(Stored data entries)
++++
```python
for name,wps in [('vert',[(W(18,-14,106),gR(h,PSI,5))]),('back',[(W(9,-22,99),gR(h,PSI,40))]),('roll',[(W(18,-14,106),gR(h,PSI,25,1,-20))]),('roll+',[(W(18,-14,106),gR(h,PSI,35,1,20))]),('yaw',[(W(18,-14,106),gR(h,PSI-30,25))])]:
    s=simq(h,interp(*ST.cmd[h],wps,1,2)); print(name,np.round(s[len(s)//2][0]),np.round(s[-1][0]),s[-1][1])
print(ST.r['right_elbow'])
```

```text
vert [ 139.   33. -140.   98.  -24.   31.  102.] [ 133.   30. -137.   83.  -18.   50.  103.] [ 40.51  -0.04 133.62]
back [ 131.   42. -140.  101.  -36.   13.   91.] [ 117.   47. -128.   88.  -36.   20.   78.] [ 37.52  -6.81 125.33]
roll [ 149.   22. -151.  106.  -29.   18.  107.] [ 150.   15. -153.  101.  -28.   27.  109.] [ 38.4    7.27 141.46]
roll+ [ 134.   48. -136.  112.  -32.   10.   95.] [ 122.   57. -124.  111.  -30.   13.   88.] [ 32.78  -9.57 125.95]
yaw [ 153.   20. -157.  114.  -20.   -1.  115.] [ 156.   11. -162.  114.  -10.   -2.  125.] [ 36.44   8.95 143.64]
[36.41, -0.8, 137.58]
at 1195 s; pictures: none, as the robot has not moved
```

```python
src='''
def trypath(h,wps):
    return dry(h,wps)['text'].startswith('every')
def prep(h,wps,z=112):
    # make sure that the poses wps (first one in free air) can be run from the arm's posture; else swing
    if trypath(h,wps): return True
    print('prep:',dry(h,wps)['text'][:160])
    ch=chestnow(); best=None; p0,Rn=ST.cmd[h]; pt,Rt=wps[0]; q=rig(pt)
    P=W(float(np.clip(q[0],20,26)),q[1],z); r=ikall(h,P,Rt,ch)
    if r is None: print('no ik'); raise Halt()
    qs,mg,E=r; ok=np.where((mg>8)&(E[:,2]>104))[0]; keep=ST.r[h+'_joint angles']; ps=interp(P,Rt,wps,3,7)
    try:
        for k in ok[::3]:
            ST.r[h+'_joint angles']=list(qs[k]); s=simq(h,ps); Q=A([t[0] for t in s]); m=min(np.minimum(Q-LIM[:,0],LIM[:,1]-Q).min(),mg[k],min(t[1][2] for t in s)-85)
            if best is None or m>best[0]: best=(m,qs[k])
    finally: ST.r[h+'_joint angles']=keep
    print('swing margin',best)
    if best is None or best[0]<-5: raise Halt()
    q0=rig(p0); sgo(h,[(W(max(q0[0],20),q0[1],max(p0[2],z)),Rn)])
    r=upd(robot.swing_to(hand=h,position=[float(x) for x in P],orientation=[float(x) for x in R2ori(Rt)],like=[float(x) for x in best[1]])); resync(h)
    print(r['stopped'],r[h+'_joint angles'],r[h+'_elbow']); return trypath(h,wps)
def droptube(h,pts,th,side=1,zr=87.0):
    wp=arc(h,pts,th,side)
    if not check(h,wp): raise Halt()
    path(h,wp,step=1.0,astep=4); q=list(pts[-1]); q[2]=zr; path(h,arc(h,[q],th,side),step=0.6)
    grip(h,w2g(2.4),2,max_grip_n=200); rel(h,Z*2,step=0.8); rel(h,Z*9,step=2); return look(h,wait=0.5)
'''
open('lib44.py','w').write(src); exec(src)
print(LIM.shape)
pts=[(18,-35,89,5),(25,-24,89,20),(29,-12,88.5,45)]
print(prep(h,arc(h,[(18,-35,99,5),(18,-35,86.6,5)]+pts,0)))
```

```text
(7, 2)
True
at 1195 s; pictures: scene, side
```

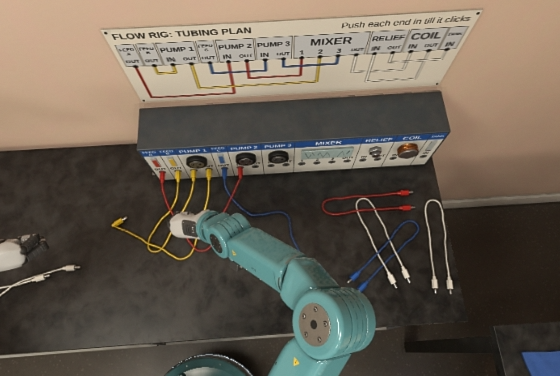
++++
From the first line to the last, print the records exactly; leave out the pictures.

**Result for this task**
```python
for name,wps in [('vert',[(W(18,-14,106),gR(h,PSI,5))]),('back',[(W(9,-22,99),gR(h,PSI,40))]),('roll',[(W(18,-14,106),gR(h,PSI,25,1,-20))]),('roll+',[(W(18,-14,106),gR(h,PSI,35,1,20))]),('yaw',[(W(18,-14,106),gR(h,PSI-30,25))])]:
    s=simq(h,interp(*ST.cmd[h],wps,1,2)); print(name,np.round(s[len(s)//2][0]),np.round(s[-1][0]),s[-1][1])
print(ST.r['right_elbow'])
```

```text
vert [ 139.   33. -140.   98.  -24.   31.  102.] [ 133.   30. -137.   83.  -18.   50.  103.] [ 40.51  -0.04 133.62]
back [ 131.   42. -140.  101.  -36.   13.   91.] [ 117.   47. -128.   88.  -36.   20.   78.] [ 37.52  -6.81 125.33]
roll [ 149.   22. -151.  106.  -29.   18.  107.] [ 150.   15. -153.  101.  -28.   27.  109.] [ 38.4    7.27 141.46]
roll+ [ 134.   48. -136.  112.  -32.   10.   95.] [ 122.   57. -124.  111.  -30.   13.   88.] [ 32.78  -9.57 125.95]
yaw [ 153.   20. -157.  114.  -20.   -1.  115.] [ 156.   11. -162.  114.  -10.   -2.  125.] [ 36.44   8.95 143.64]
[36.41, -0.8, 137.58]
at 1195 s; pictures: none, as the robot has not moved
```

```python
src='''
def trypath(h,wps):
    return dry(h,wps)['text'].startswith('every')
def prep(h,wps,z=112):
    # make sure that the poses wps (first one in free air) can be run from the arm's posture; else swing
    if trypath(h,wps): return True
    print('prep:',dry(h,wps)['text'][:160])
    ch=chestnow(); best=None; p0,Rn=ST.cmd[h]; pt,Rt=wps[0]; q=rig(pt)
    P=W(float(np.clip(q[0],20,26)),q[1],z); r=ikall(h,P,Rt,ch)
    if r is None: print('no ik'); raise Halt()
    qs,mg,E=r; ok=np.where((mg>8)&(E[:,2]>104))[0]; keep=ST.r[h+'_joint angles']; ps=interp(P,Rt,wps,3,7)
    try:
        for k in ok[::3]:
            ST.r[h+'_joint angles']=list(qs[k]); s=simq(h,ps); Q=A([t[0] for t in s]); m=min(np.minimum(Q-LIM[:,0],LIM[:,1]-Q).min(),mg[k],min(t[1][2] for t in s)-85)
            if best is None or m>best[0]: best=(m,qs[k])
    finally: ST.r[h+'_joint angles']=keep
    print('swing margin',best)
    if best is None or best[0]<-5: raise Halt()
    q0=rig(p0); sgo(h,[(W(max(q0[0],20),q0[1],max(p0[2],z)),Rn)])
    r=upd(robot.swing_to(hand=h,position=[float(x) for x in P],orientation=[float(x) for x in R2ori(Rt)],like=[float(x) for x in best[1]])); resync(h)
    print(r['stopped'],r[h+'_joint angles'],r[h+'_elbow']); return trypath(h,wps)
def droptube(h,pts,th,side=1,zr=87.0):
    wp=arc(h,pts,th,side)
    if not check(h,wp): raise Halt()
    path(h,wp,step=1.0,astep=4); q=list(pts[-1]); q[2]=zr; path(h,arc(h,[q],th,side),step=0.6)
    grip(h,w2g(2.4),2,max_grip_n=200); rel(h,Z*2,step=0.8); rel(h,Z*9,step=2); return look(h,wait=0.5)
'''
open('lib44.py','w').write(src); exec(src)
print(LIM.shape)
pts=[(18,-35,89,5),(25,-24,89,20),(29,-12,88.5,45)]
print(prep(h,arc(h,[(18,-35,99,5),(18,-35,86.6,5)]+pts,0)))
```

```text
(7, 2)
True
at 1195 s; pictures: scene, side
```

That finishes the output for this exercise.